Harapan tersebut tentu tidaklah sekedar menjadi harapan. Salah satu jalan mewujudkan harapan tersebut melalui kemitraan konservasi, yakni kemitraan kehutanan di dalam kawasan konservasi dengan kerjasama antar unit pengelola kawasan atau pemegang izin pada kawasan konservasi dengan masyarakat setempat. Tentulah kerjasama ini berdasarkan prinsip saling menghargai, saling percaya, dan saling menguntungkan.
Kementerian Lingkungan Hidup dan Kehutanan (KLHK) telah mengeluarkan kebijakan Perhutanan Sosial untuk mendekatkan masyarakat dengan hutan, melalui Direktorat Jenderal Konservasi Sumber Daya Alam dan Ekosistem (KSDAE) merancang satu peraturan tentang Petunjuk Teknis (Juknis) Tata Cara Kemitraan Konservasi Pada Kawasan Suaka Alam (KSA) dan Kawasan Pelestraian Alam (KPA) yang tertuang dalam Perdirjen KSDAE Nomor 6 Tahun 2108.
Adanya Juknis ini diharapkan mampu mempercepat terwujudnya kemitraan antara Unit Pelaksana Teknis (UPT) kawasan konservasi yaitu Taman Nasional Berbak dan Sembilang dengan masyarakat di sekitar dan di dalam Kawasan Taman Nasional Berbak dan Sembilang (TNBS). Peraturan baru ini sekaligus melengkapi ketentuan-ketentuan yang sudah ada sebelumnya tentang penyelenggaraan kerja sama dan kemitraan dalam pengelolaan kawasan konservasi.

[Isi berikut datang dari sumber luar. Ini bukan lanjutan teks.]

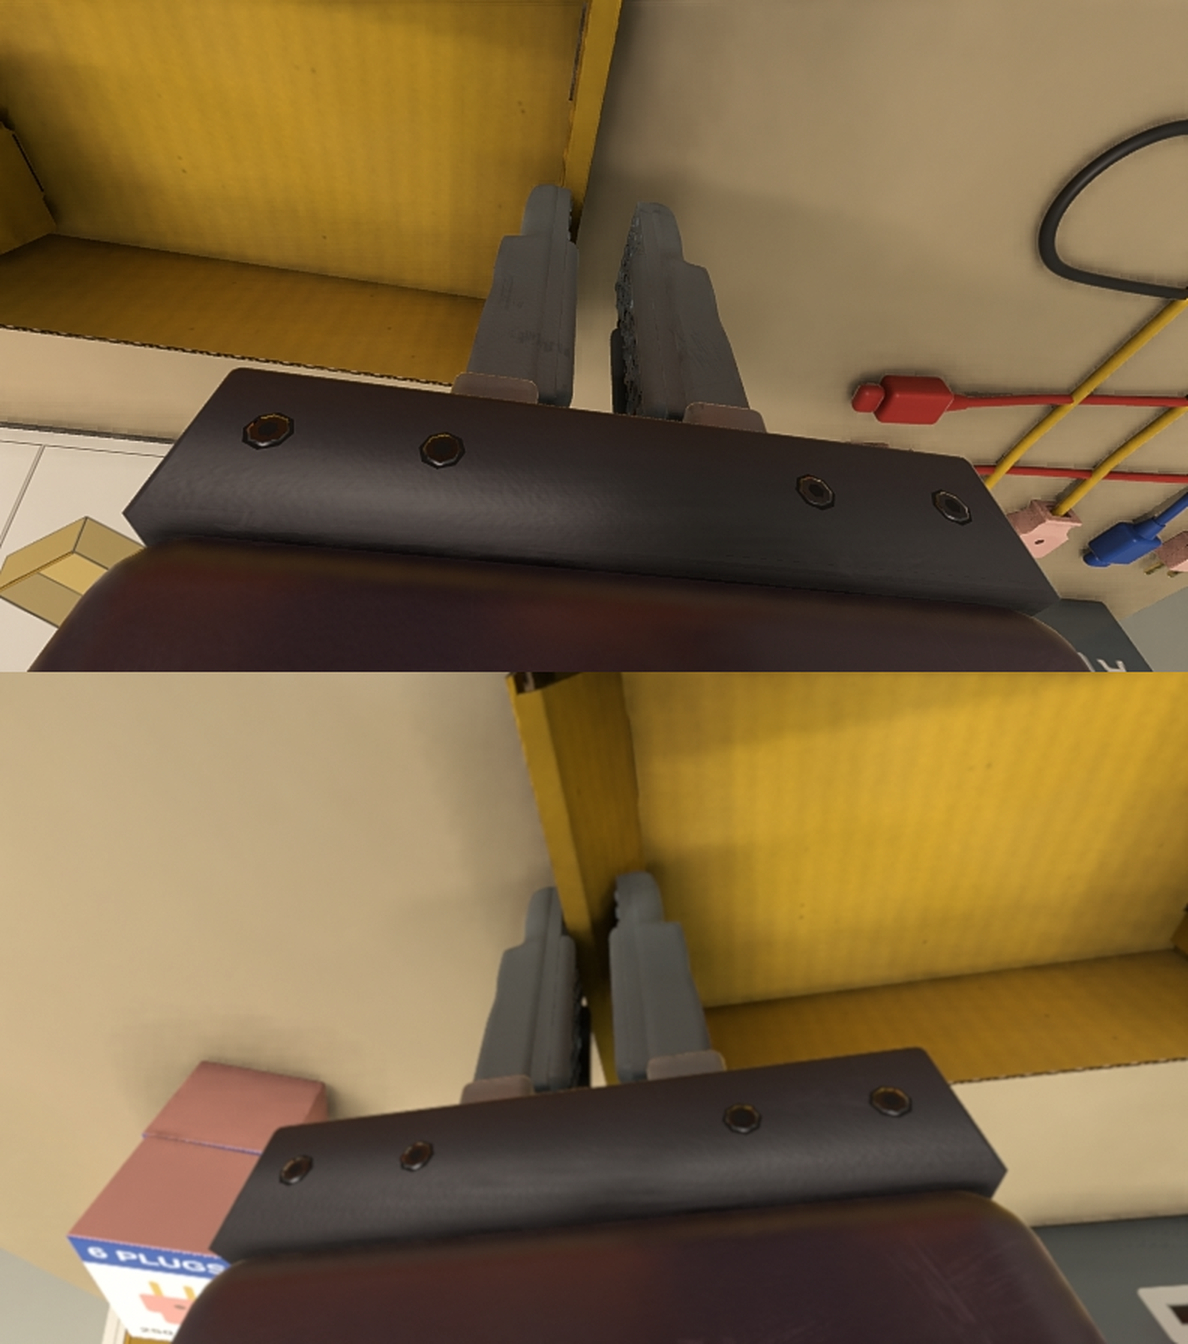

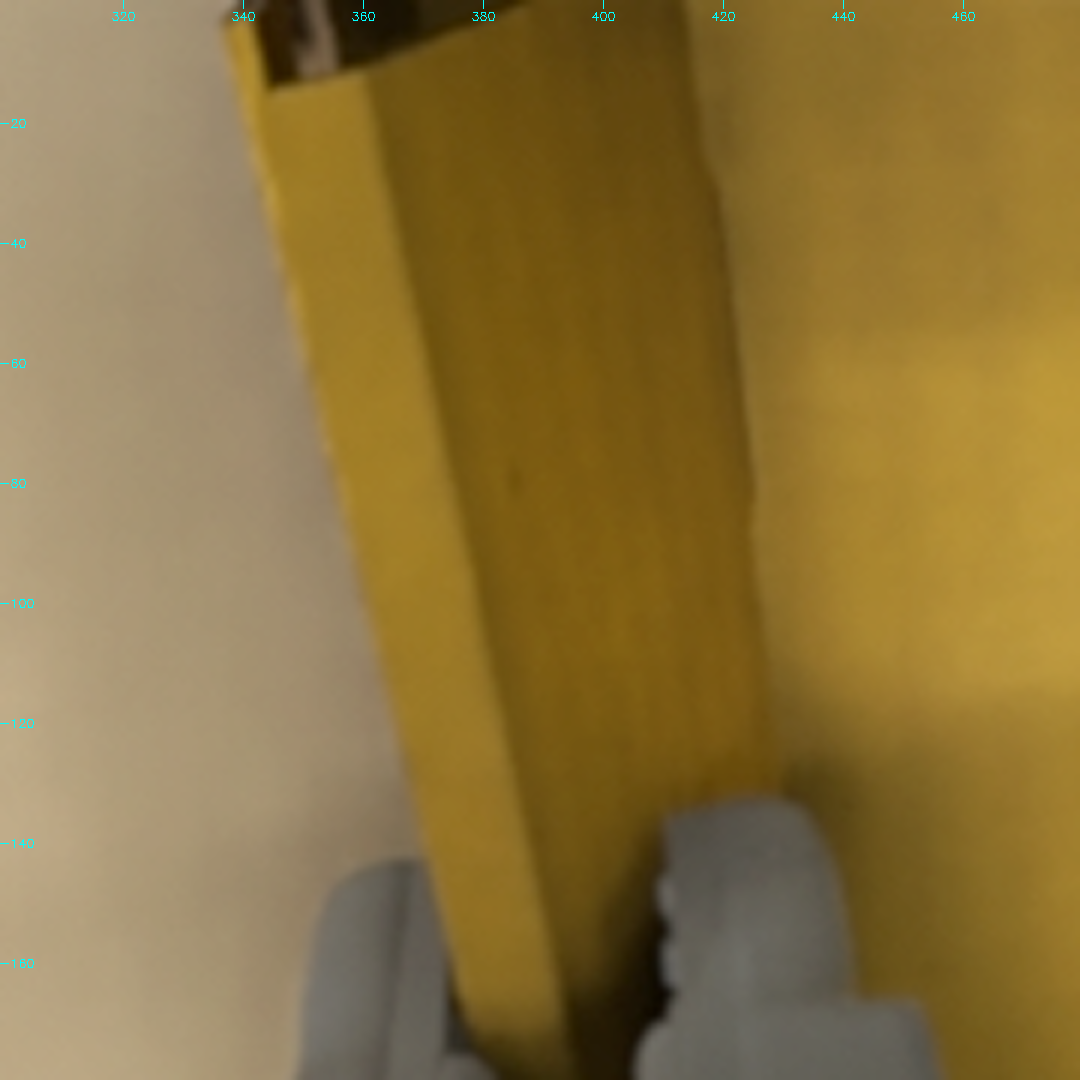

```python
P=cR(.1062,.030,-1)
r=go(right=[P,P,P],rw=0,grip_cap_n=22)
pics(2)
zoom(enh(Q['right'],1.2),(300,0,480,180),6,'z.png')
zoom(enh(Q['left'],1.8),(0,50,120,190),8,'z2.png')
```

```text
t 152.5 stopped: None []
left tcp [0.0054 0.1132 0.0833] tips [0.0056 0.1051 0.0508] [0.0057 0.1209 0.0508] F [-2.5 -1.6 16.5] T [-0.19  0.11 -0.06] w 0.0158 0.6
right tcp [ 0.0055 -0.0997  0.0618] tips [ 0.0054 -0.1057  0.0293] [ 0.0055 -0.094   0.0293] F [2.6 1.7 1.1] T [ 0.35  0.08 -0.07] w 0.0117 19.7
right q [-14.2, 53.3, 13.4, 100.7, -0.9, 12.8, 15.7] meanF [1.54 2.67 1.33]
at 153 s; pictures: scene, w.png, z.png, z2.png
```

Mewujudkan perlindungan yang efektif bagi kawasan konservasi memang pekerjaan yang membutuhkan dukungan kerja sama yang kuat. Begitu besar tantangan yang berakar dari masalah kemiskinan setempat, pengaruh dari luar, serta terbatasnya keterampilan dan akses masyarakat lokal.
Turut mewujudkan kemandirian dan kesejahteraan masyarakat dalam rangka penguatan tata kelola dan fungsi kawasan konservasi dan kelestarian keanekaragaman hayati, Konsorsium Bentang Alam Sembilang Sumsel (KiBASS) melakuan pemberdayaan masyarakat di sekitar Taman Nasional Sembilang.
Pemberdayaan masyarakat yang dilakukan KiBASS, diantaranya berupaya meningkatkan pengetahuan, sikap, keterampilan, perilaku, kemampuan, kesadaran, serta memanfaatkan sumber daya melalui penerapan kebijakan, program, kegiatan, dan pendampingan yang sesuai dengan esensi masalah dan prioritas kebutuhan masyarakat.
Pendekatan yang berbasis masyarakat dengan menempatkan masyarakat sebagai aktor utama dilakukan karena upaya penegakan hukum ternyata tidak mampu menyelesaikan masalah. Bahkan pendekatan ini sudah tidak lagi dijadikan panglimanya. Apalagi jika mengingat konflik laten berkaitan dengan tata batas dan sejarah tenurial setempat, masalah jadi tidak sesederhana hitam dan putih.